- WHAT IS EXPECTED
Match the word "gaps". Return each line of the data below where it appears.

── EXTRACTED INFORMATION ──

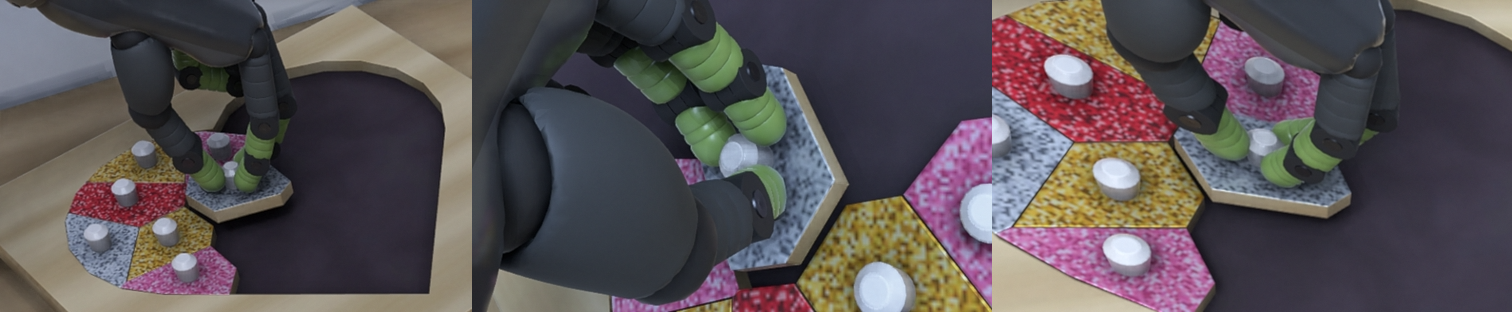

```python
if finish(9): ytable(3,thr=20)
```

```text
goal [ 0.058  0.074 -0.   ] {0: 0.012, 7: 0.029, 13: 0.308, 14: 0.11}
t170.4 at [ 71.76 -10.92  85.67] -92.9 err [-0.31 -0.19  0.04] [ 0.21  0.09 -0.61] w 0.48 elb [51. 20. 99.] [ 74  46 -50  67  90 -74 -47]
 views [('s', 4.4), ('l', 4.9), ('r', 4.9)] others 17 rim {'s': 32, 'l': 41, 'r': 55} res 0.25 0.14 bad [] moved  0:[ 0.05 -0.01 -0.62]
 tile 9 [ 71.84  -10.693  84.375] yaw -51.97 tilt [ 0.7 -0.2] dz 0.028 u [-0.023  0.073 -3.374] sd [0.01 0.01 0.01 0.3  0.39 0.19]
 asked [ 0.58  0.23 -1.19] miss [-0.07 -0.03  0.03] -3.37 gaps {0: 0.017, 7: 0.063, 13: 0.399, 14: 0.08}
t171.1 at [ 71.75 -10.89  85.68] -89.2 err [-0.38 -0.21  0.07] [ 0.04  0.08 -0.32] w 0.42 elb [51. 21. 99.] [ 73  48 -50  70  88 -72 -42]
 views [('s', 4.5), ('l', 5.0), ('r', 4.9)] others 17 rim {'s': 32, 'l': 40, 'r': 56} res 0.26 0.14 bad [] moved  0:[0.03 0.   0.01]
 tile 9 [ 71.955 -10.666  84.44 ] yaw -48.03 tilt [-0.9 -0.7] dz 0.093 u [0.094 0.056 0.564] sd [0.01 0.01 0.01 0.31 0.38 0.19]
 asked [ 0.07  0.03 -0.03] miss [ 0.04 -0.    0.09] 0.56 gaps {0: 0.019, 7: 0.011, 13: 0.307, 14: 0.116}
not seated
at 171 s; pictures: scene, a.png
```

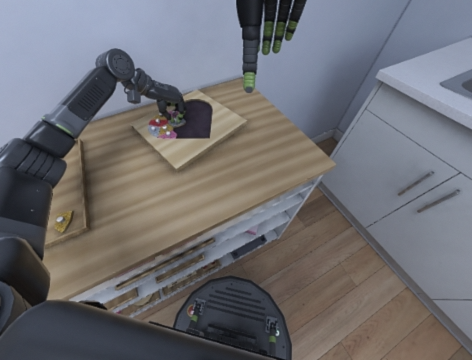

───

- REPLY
 asked [ 0.58  0.23 -1.19] miss [-0.07 -0.03  0.03] -3.37 gaps {0: 0.017, 7: 0.063, 13: 0.399, 14: 0.08}
 asked [ 0.07  0.03 -0.03] miss [ 0.04 -0.    0.09] 0.56 gaps {0: 0.019, 7: 0.011, 13: 0.307, 14: 0.116}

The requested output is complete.